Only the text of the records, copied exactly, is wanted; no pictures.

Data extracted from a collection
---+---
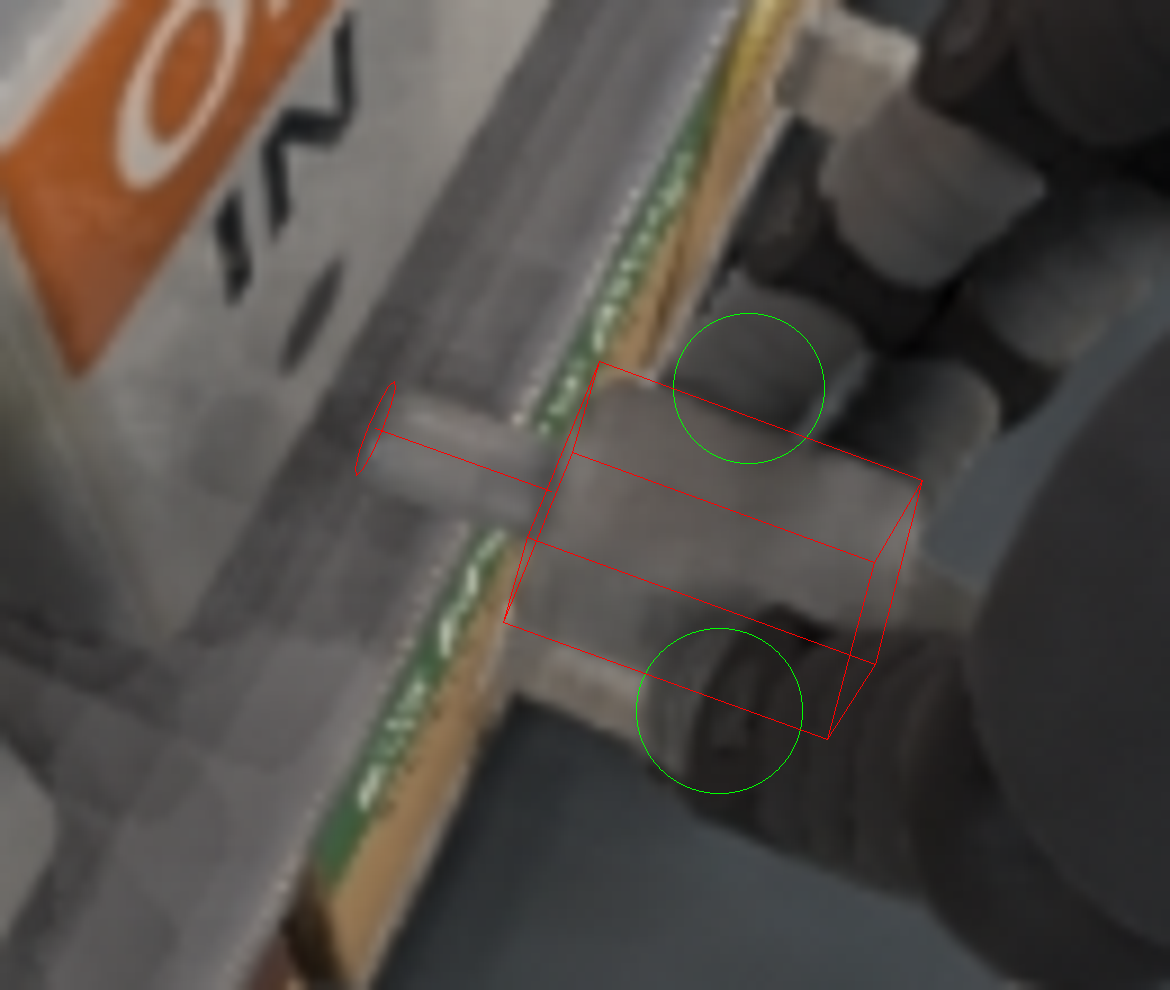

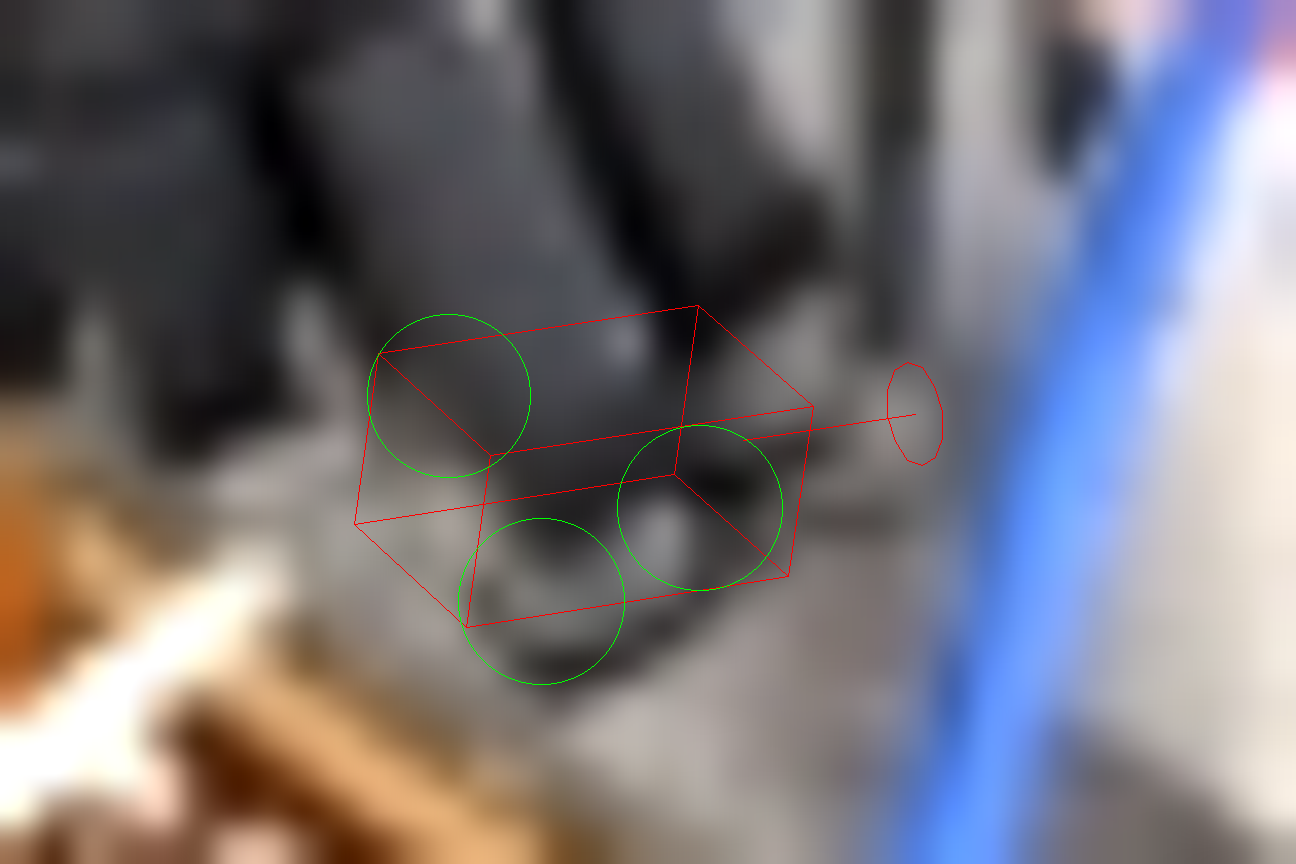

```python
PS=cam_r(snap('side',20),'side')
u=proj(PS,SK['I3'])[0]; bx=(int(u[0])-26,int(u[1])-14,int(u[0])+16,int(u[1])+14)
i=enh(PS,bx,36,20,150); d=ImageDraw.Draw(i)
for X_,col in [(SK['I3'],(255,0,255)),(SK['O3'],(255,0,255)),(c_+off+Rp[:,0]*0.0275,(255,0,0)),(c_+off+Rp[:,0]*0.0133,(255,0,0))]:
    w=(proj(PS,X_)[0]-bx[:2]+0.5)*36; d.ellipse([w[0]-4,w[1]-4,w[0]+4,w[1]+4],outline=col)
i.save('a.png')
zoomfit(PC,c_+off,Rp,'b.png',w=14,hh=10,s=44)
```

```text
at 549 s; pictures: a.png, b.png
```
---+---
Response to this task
```python
PS=cam_r(snap('side',20),'side')
u=proj(PS,SK['I3'])[0]; bx=(int(u[0])-26,int(u[1])-14,int(u[0])+16,int(u[1])+14)
i=enh(PS,bx,36,20,150); d=ImageDraw.Draw(i)
for X_,col in [(SK['I3'],(255,0,255)),(SK['O3'],(255,0,255)),(c_+off+Rp[:,0]*0.0275,(255,0,0)),(c_+off+Rp[:,0]*0.0133,(255,0,0))]:
    w=(proj(PS,X_)[0]-bx[:2]+0.5)*36; d.ellipse([w[0]-4,w[1]-4,w[0]+4,w[1]+4],outline=col)
i.save('a.png')
zoomfit(PC,c_+off,Rp,'b.png',w=14,hh=10,s=44)
```

```text
at 549 s; pictures: a.png, b.png
```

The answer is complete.